PARIS, 23 juin 2009 (AFP) - Les éditorialistes de la presse quotidienne sont restés sur leur faim après le discours très attendu de Nicolas Sarkozy devant le Parlement réuni en Congrès à Versailles lundi.
Pour Erik Izraelewicz de La Tribune, le discours a été "plus solennel que substantiel" et annonce "un changement plus solennel que substantiel".
"Absent du Congrès depuis un siècle et demi, le chef de l’Etat y est revenu par la petite porte", écrit Jean-Francis Pécresse dans Les Echos. "La dimension limitée de ce discours présidentiel d’un genre nouveau est assumée" selon lui.
Dans Libération, Laurent Joffrin fait chorus : "La droite elle-même ne cachait pas sa déception. Un discours inattendu par son caractère...attendu.", note-t-il.
Nombreux sont ceux qui relèvent comme François Ernenwein dans La Croix que "le chef de l’État a égrené un véritable programme de gouvernement".
Rôle habituellement dévolu à celui que Patrick Apel-Muller dans L’Humanité décrit "sagement assis à son banc, le premier ministre qui, selon la Constitution, +conduit la politique de la France+, écoutait, un peu absent, les consignes qui tombaient de la bouche présidentielle."
Jean-Marcel Bouguereau ironise dans La République des Pyrénées, "ce discours présidentiel était un discours de premier ministre. Ca tombe bien puisqu’il n’y a plus de Premier ministre !".
De son côté, dans Nord Eclair, Patrick Pépin affirme que "nous avons changé de république.

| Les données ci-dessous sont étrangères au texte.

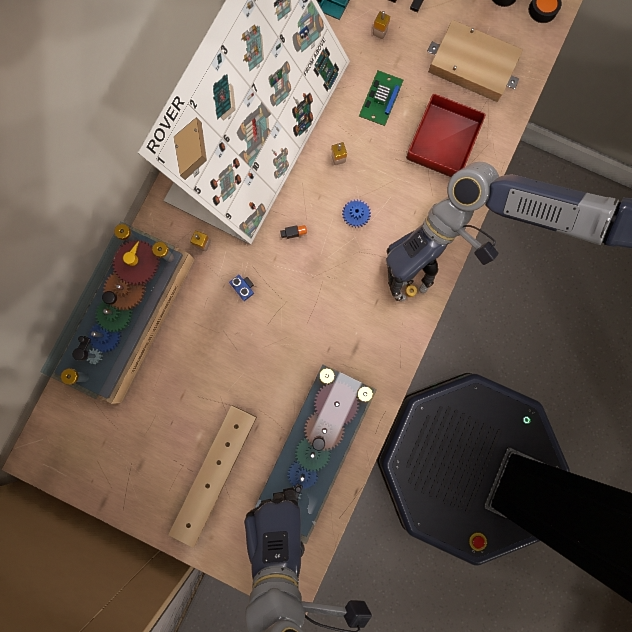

Celle-ci s’apparente à un régime présidentiel à l’américaine, avec toutes les nuances monarchiques issues de notre histoire."

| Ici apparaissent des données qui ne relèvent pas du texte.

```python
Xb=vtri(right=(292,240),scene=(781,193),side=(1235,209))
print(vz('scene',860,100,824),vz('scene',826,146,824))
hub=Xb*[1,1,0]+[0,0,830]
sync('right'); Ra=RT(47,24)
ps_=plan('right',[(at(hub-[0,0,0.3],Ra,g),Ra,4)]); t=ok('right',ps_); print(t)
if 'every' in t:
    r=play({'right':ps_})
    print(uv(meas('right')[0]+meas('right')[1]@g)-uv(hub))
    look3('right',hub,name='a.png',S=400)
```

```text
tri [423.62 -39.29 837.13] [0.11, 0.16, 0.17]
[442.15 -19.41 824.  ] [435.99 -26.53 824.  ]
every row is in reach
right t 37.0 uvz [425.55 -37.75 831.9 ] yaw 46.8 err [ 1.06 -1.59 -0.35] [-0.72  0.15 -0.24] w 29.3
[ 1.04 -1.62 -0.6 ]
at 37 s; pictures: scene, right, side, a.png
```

Michel Lépinay de Paris-Normandie se pose la même question que nombre de ses confrères : "tout ça pour ça ?", se demande-t-il estimant que "l’ensemble laissait un peu sur sa faim".
Les éditorialistes sont enclins à croire comme Philippe Palat du Midi Libre que Nicolas Sarkozy veut "enfin enfiler le costume de l’homme d’Etat d’envergure". Pour lui, le président souhaite "se débarrasser de son image d’+hyperactif tendance égocentrique en campagne permanente+" et devenir "celui qui propulse le pays vers des horizons nouveaux et universels. Vers 2012, surtout !" prédit-il.
"D’où vient alors cette étrange impression que le président a raté son coup ?" s’interroge Olivier Picard (Les Dernières Nouvelles d’Alsace), qui trouve qu’il "manquait du souffle, de l’imagination, de l’émotion."
Etienne Mougeotte est le seul dans Le Figaro à croire que "le discours de Versailles avait incontestablement du soufle" et pense même qu’on "aura de la peine à contester au chef de l’Etat une audace visionnaire et mobilisatrice".